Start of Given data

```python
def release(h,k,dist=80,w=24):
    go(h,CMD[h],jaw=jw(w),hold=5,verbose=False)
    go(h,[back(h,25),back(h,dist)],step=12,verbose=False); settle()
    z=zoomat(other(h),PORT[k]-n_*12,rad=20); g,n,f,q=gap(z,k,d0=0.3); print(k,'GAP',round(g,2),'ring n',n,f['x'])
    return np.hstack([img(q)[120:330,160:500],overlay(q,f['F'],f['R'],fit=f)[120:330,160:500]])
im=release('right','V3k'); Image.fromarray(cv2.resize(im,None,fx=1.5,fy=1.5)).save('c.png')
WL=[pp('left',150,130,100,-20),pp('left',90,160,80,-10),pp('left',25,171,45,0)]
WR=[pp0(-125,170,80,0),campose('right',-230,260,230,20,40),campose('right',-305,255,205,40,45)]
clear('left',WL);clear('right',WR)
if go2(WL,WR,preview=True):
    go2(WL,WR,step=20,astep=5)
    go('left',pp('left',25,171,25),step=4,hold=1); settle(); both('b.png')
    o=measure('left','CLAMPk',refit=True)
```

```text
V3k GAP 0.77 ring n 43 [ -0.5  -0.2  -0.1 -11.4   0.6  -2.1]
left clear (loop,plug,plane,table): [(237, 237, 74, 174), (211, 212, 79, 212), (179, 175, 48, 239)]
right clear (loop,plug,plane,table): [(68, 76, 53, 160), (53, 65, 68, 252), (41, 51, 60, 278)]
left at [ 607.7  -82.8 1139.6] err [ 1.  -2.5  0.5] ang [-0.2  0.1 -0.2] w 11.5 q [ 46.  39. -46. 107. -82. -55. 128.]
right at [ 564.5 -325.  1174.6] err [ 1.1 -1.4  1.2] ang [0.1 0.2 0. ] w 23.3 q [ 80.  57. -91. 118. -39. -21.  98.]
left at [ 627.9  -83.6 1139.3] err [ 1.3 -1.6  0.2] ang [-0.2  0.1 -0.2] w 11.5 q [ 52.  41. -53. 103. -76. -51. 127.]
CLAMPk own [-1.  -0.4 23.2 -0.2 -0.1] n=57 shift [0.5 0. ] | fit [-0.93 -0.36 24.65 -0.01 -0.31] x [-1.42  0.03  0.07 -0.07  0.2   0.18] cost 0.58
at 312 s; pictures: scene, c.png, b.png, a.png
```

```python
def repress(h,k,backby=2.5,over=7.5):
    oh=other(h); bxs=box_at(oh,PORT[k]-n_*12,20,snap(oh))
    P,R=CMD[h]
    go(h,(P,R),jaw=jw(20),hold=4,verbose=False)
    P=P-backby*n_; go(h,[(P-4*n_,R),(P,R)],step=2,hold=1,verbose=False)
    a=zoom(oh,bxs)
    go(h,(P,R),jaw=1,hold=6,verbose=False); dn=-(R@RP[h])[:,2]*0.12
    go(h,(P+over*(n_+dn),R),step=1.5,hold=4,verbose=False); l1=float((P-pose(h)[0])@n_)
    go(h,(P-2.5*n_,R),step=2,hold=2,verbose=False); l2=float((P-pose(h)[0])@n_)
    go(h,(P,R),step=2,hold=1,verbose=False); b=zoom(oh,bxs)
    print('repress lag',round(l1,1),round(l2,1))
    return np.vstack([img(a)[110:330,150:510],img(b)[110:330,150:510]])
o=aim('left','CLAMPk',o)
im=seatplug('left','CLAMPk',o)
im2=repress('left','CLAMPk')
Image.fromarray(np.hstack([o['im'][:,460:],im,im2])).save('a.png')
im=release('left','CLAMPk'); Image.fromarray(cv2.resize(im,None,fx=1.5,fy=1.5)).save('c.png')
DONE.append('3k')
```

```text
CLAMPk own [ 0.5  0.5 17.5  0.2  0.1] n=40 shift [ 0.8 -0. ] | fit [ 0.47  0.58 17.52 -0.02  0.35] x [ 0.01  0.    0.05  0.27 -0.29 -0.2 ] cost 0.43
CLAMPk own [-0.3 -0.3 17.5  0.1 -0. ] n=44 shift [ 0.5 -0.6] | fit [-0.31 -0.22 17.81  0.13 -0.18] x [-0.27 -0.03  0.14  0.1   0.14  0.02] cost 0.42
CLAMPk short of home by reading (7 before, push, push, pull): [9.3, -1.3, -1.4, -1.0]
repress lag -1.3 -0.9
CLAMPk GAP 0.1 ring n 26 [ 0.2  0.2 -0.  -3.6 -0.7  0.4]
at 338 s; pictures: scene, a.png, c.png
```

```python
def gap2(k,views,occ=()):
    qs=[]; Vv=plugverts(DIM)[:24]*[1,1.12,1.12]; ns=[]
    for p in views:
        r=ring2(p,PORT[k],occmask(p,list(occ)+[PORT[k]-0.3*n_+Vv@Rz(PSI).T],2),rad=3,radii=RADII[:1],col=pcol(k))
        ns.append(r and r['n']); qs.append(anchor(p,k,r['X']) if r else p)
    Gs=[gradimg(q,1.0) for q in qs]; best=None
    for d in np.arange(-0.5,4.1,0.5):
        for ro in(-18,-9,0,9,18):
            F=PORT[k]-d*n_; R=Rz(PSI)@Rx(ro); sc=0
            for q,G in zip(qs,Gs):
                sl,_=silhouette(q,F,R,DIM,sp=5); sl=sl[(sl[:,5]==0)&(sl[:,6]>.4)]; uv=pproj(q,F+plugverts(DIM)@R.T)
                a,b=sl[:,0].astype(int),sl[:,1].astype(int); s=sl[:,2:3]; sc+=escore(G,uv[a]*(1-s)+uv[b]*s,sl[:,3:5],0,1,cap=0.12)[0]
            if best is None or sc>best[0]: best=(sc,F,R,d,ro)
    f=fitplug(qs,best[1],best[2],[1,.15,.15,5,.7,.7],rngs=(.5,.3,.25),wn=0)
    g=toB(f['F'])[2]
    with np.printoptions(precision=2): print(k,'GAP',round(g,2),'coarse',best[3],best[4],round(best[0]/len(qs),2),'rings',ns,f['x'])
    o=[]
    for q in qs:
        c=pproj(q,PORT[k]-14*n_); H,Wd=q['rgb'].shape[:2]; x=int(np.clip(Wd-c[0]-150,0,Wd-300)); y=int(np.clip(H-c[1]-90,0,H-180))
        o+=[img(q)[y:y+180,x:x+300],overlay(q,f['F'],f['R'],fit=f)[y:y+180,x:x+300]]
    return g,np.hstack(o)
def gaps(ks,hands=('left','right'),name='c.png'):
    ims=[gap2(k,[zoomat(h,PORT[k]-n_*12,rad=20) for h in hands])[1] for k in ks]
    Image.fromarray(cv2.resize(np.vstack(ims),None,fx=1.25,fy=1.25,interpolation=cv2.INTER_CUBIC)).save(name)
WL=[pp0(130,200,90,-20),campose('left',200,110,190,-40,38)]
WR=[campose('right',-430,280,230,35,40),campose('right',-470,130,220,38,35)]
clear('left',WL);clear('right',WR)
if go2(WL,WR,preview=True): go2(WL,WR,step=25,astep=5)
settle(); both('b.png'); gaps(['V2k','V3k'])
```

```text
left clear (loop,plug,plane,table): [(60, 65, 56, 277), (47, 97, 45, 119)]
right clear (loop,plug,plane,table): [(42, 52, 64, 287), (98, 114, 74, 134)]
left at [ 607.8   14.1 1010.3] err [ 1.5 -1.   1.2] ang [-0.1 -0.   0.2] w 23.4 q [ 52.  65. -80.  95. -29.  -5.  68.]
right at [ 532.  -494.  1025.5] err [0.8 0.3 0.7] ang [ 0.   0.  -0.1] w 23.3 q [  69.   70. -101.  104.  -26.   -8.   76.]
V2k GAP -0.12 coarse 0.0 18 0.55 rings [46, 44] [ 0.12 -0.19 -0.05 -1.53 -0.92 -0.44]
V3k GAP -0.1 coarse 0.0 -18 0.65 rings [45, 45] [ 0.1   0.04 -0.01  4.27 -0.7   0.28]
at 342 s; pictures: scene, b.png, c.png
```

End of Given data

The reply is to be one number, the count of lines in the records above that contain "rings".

3